Revue Etudes – Juillet 2011 – L’ECHANGE

L’échange de Paul Claudel : Théâtre À Châtillon, 29 avril 2011

Ou bien le théâtre met en scène des idées, ou bien il est vrai. Avec Claudel, il s’en faut toujours de peu que l’on succombe. L’échange ne vaut que par les tensions qui se diffractent sur les quatre personnages et non pour l’énoncé d’une vérité déjà sue. Quatuor, Claudel l’avait dit, L’échange exige que soit trouvée sur scène l’unité du drame qui se nourrit du déchirement des personnages. Echanger, serait-ce le dénouement heureux de nos amours ou la ruine d’une liberté désorientée ?

Marthe, jeune paysanne française fut arrachée à sa terre natale par Louis Laine avec qui elle vit sur la Côte américaine. Sauvage fougueux qu’irrigue un sang indien, Louis se laisse emporter par Lechy Elbernon, actrice ravageuse, que ne retient pas son mariage avec l’homme d’affaires prospère et fier, Thomas Pollock Nageoire. Pollock, pour qui tout se compte en argent, propose à Louis une affaire : qu’il lui vende sa femme pour retrouver sa liberté. « Moi, je l’ai toujours dit : une seule valeur, un seul prix, un seul métal ». Humiliée, Marthe retient Louis en vain. « J’irai là où il n’y a personne avec moi ». Louis, l’insoumis s’emprisonne. Lechy s’engloutit dans l’élan qui la porte vers les autres. Restent Pollock et Marthe et ce qui pour eux s’est ouvert.
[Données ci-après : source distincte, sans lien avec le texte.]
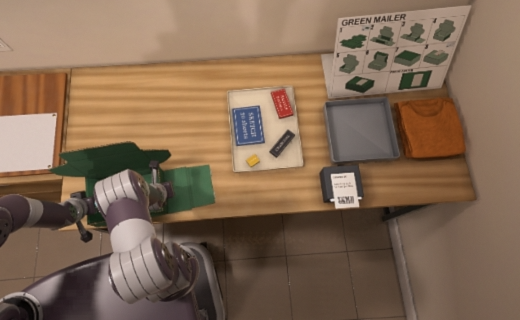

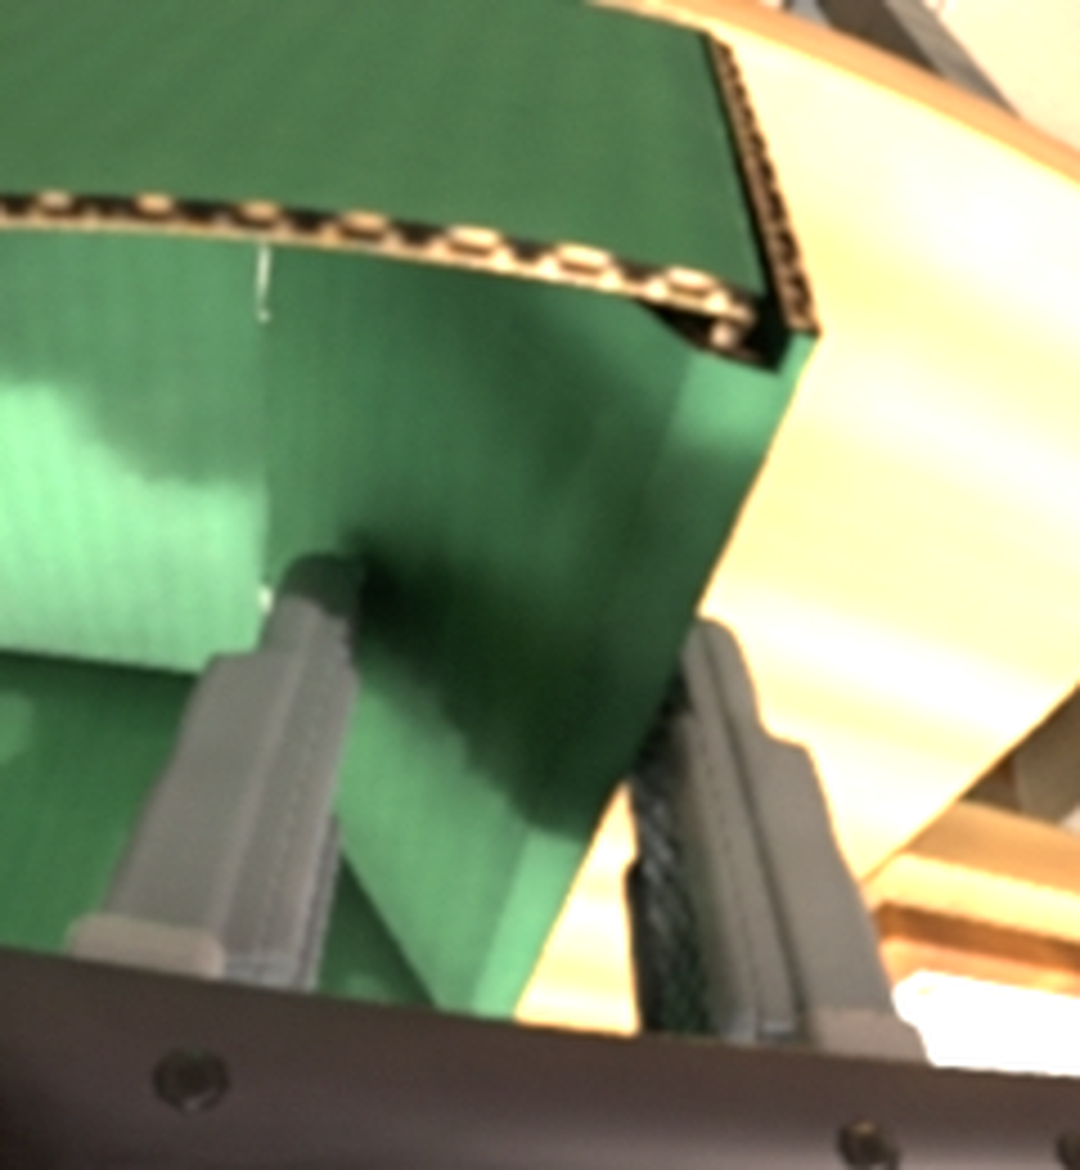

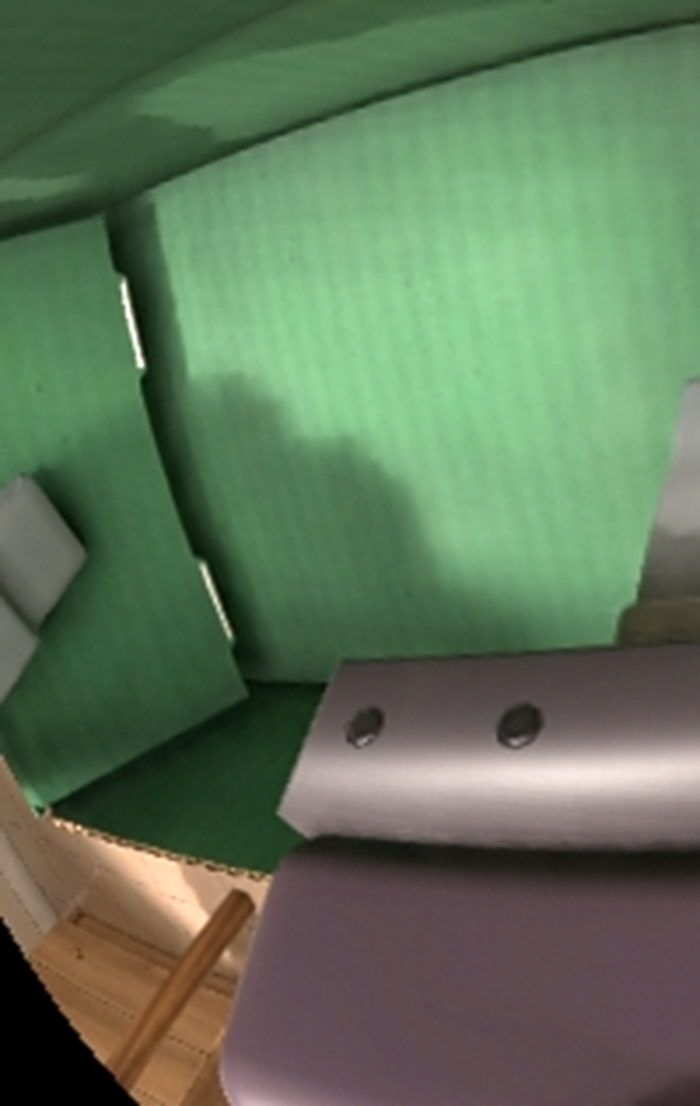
Pièce de l’attraction, dans l’abondance des paroles et l’appel des corps, L’échange a trouvé une voie sur la scène grâce à Valérie Castel Jordy, ce printemps au Théâtre de Châtillon. Claudel frôle l’impossible : lyrisme taillé pour la lecture et œuvre d’un théâtre visionnaire. Ecrit entre New York et Boston en 1893-1894, L’échange vint sur les planches entre les mains novatrices de Copeau (1914). Valérie Castel Jordy, de la Compagnie L’Explique-Songe, et ses acteurs à part égale, donnent à cette fusion du verbe et de la chair, sa lisibilité. Elle fait voir et entendre, jusque dans sa tension érotique, ce qu’anime le cœur humain. Mise en scène au couteau : Marthe, sans appui, élevée sur une croix de lumière, au début de l’acte III, qui tranche avec l’irradiation de Lechy et la transe animale de Louis. Le théâtre n’exhibe pas le discours intérieur, comme en la tragédie, ni même les sous-conversations de la psyché, mais il fait sentir la pulsation qui s’empare de chacun, le mène hors de lui et touche l’autre, jusque dans la salle. Discernant le rythme de chaque personnage, là où il le porte, la vérité de la scène émerge dans ce qui nourrit ou détruit leur relation. Vérité gauche de Pollock qui apprend de Marthe à lui tendre un bouquet. Vérité de la part donnée à chacun, comme le pain quotidien, qui ne nourrit que dans l’échange.